Падение на скачках стало финалом моей карьеры наездника. Со стороны все, должно быть, выглядело просто. Мой молодой жеребец запнулся, перескакивая через второй барьер в новой гонке, его ноги сплелись и оказались под шеей. Потом он начал медленно заваливаться на правый бок. Я успел бы спешиться, но решил не расставаться с падающим животным и отлетел от его молотящих землю копыт. К несчастью, следовавшая за нами лошадь не смогла двинуться дальше и всей своей тяжестью опустилась на растопыренную ладонь моей левой руки. У нее были старые подковы – и тут несчастье уступило место явному преступлению, – от долгого пользования они заострились, точно лезвия ножей, и насквозь пропороли мускулы, сухожилия, кости и мягкие ткани, сделав мою руку бесполезным «отростком» и погубив мою жизнь.

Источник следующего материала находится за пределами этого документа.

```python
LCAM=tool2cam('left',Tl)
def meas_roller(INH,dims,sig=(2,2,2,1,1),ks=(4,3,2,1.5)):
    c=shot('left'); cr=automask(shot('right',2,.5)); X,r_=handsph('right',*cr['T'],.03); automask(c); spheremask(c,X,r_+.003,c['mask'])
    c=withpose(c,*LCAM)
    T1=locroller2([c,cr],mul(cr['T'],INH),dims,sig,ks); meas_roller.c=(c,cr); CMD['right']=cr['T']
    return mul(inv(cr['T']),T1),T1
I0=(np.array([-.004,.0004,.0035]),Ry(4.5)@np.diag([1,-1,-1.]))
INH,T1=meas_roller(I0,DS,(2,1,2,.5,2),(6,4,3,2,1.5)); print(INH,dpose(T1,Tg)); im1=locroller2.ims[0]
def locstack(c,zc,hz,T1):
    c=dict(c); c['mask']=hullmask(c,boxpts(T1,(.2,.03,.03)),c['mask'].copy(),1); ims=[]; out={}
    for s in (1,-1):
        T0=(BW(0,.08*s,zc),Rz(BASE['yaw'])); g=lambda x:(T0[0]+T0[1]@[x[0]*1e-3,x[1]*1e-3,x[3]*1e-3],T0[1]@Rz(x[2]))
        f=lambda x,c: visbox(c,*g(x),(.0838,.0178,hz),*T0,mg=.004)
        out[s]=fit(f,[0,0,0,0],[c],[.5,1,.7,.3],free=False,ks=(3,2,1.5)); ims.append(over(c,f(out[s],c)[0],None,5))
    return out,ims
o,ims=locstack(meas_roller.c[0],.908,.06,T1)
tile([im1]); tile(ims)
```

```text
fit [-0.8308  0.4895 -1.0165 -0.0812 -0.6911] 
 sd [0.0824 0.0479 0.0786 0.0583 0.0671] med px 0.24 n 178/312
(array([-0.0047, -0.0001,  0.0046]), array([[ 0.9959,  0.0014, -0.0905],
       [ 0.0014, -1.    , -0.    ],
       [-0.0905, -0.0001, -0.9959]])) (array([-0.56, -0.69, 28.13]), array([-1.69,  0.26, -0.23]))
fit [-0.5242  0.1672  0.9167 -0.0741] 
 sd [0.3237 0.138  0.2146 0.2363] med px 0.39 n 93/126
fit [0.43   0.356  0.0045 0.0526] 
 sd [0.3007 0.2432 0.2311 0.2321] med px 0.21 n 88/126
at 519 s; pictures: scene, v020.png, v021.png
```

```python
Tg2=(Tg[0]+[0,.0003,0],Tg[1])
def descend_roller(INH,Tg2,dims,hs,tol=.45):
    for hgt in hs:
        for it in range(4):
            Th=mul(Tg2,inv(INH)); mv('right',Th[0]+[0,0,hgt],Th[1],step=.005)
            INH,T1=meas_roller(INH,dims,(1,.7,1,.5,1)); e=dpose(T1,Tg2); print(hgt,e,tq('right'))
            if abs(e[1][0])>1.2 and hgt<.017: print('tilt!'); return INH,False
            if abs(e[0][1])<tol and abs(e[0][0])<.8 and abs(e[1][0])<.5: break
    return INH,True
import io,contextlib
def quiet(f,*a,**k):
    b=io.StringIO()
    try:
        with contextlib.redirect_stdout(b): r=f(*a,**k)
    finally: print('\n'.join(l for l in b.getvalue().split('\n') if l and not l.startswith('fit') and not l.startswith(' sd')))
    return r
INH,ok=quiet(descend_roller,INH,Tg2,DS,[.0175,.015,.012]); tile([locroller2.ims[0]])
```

Нет, я не стану жаловаться. Как-никак я четыре года подряд был чемпионом среди жокеев: выиграл больше скачек с прыжками, чем кто-либо иной, и выигрывал бы их впредь, пока не ушел в отставку. А она уже близилась. В тридцать восемь лет я переступил возрастной порог, за которым и сам не считал разумным подвергать свое тело постоянным и жестоким испытаниям…
– Сид, – вернул меня к действительности голос Чарлза. – Запомни: сегодня я гость лорда Энстона, и он спросил меня, не зайдешь ли ты к нему вложу, чтобы немного выпить и побеседовать.
– Возможно, – откликнулся я и на мгновение задумался о смысле и цели этого приглашения.
– Он просто настаивал на встрече с тобой.
Чарлз подчеркнул последнюю фразу, а я слишком хорошо его знал и понял: он хотел сказать, что встреча важна для него самого.
– Я там буду.
Если встреча важна для Чарлза, то я, конечно, туда зайду. Ведь я очень многим ему обязан, а подобная услуга стоит совсем не дорого. Во всяком случае, так я считал в то время.
Мы влились в толпу, спешившую на скачки от автостоянки.
– Здравствуйте, мистер Холли, – приветствовал меня привратник.
– Здравствуй, Том, – отозвался я, прочитав его имя на бейджике. – У Овен Клинера, должно быть, хороший шанс, особенно если дождь зарядит с полной силой. Но прошу, никому не повторяйте мои слова.
Он помахал мне рукой и улыбнулся, так и не проверив толком мой пропуск. На многих скачках отставные жокеи были для администрации чем-то вроде занозы в определенном месте. Есть ли у них право свободного входа или нет? И долго ли оно сохраняется после их отставки? Зависит ли оно от того, какие места они занимали в заездах? Почему бы им не скрыться раз и навсегда, перестать бывать на ипподромах, смущая охрану и вызывая оживление зрителей, неизменно вспоминающих, как хорошо они выступили на скачках в таком-то и таком-то году? Не то что сейчас, когда прыжки стали слишком легкими и не заслуживают своего названия.